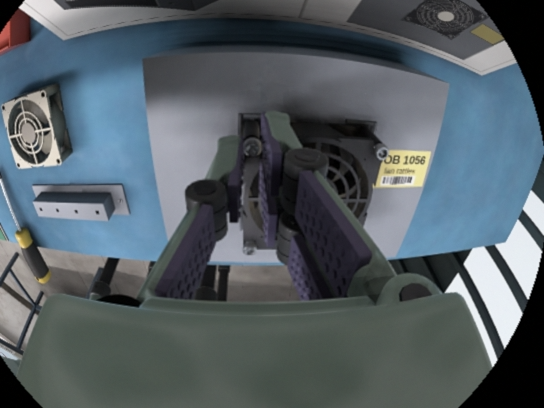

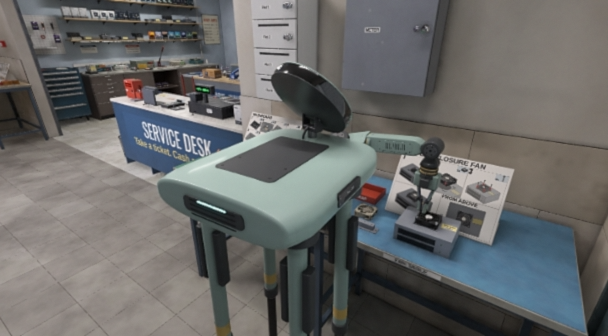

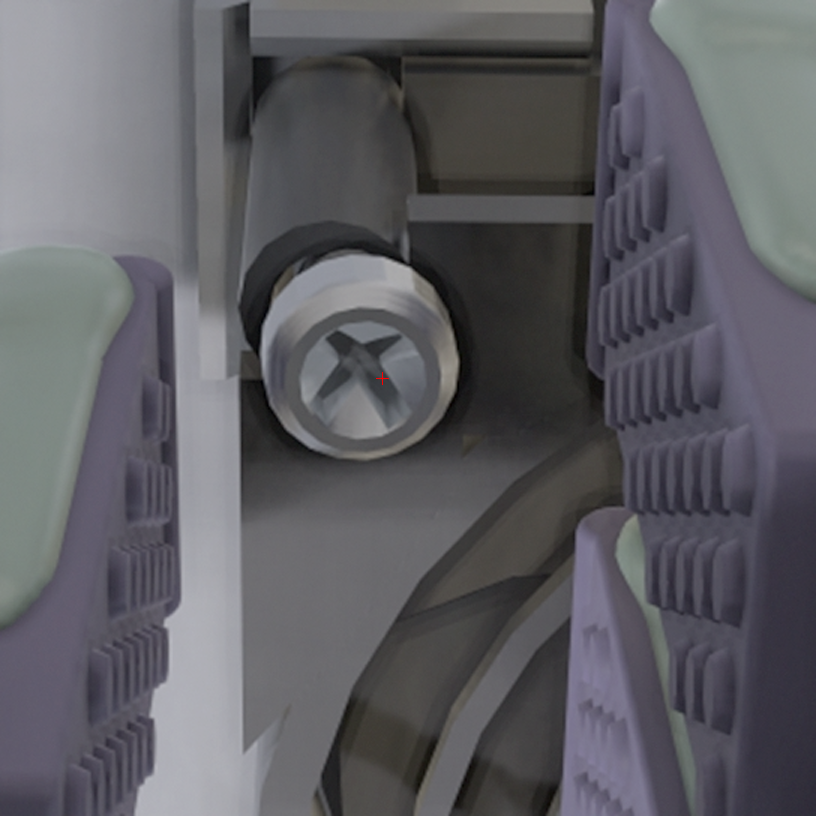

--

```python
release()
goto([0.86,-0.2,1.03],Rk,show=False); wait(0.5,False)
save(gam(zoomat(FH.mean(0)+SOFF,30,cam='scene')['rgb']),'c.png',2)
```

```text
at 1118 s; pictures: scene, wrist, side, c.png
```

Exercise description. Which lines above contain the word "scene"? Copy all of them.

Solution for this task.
save(gam(zoomat(FH.mean(0)+SOFF,30,cam='scene')['rgb']),'c.png',2)
at 1118 s; pictures: scene, wrist, side, c.png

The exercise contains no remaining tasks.